Harga Minyak Sesi Asia Jumat 23 Januari 2026 Naik Terdukung Harapan Peningkatan Permintaan

158
Offshore drilling rig in the Irish Sea off the west coast of England.

(Vibiznews – Commodity) Harga minyak mentah berjangka bergerak naik di sesi perdagangan Asia pada hari Jumat, mengurangi sebagian kerugian sesi sebelumnya terpicu harapan peningkatan permintaan.

Harga minyak mentah berjangka WTI AS kontrak Maret 2026 bergerak naik 0,,91% pada $59,90 per barel.

Harga minyak mentah berjangka Brent bergerak naik 0,83% pada $64,59 per barel.

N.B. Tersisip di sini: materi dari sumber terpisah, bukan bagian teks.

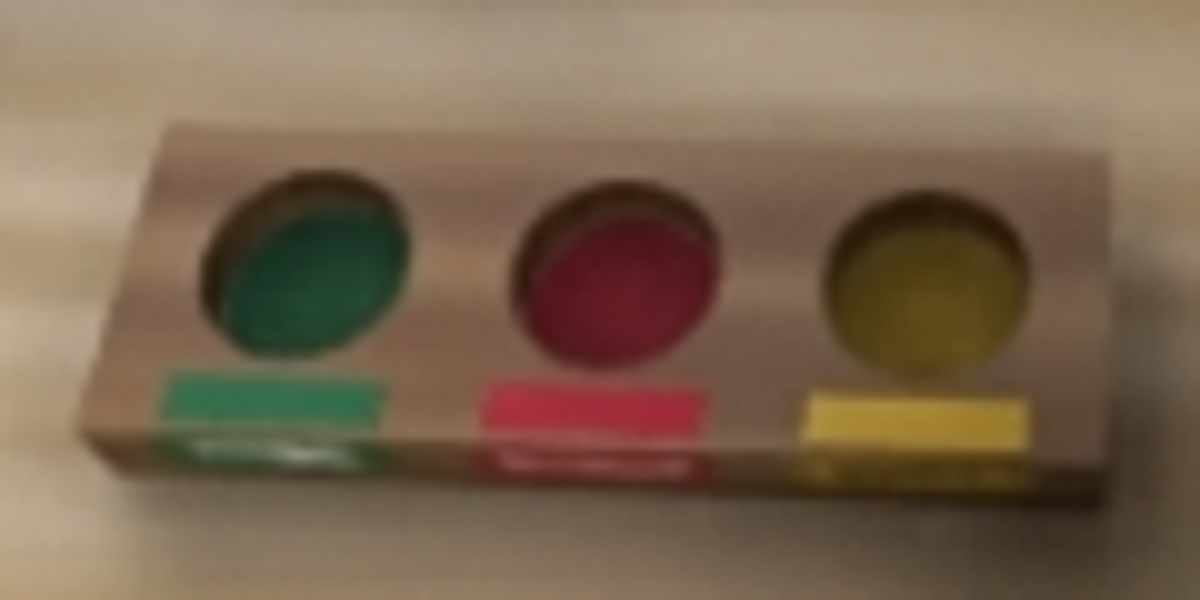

CEO produsen utama Saudi Aramco meredakan kekhawatiran tentang kelebihan pasokan minyak global, dengan alasan permintaan yang kuat di negara-negara berkembang, yang dipimpin oleh China dan AS, dengan total konsumsi mencapai rekor tertinggi tahun lalu dan diperkirakan akan meningkat lebih lanjut pada tahun 2026.

Sementara itu Badan Energi Internasional (IEA) menegaskan kembali bahwa pasokan minyak global kemungkinan akan melebihi permintaan tahun ini, bahkan setelah sedikit merevisi perkiraan pertumbuhan permintaannya ke atas.

Namun, kenaikan harga minyak tetap terbatas di tengah kekhawatiran yang masih ada tentang peningkatan pasokan, bersamaan dengan prospek gencatan senjata di Ukraina dan meredanya ancaman AS terhadap Iran.

Analyst Vibiz Research Center memperkirakan untuk perdagangan selanjutnya, harga minyak dapat bergerak turun dengan peningkatan pasokan minyak mentah mingguan AS dan tercapainya kemajuan perundingan Rusia-Ukraina memicu pemulihan pasokan minyak. Namun harga minyak dapat menguat dengan penguatan ekonomi memicu harapan peningkatan permintaan. Harga minyak mentah berjangka WTI diperkirakan bergerak dalam kisaran Resistance $60,47-$61,57. Namun jika turun, akan bergerak dalam kisaran Support $58,61-$57,85.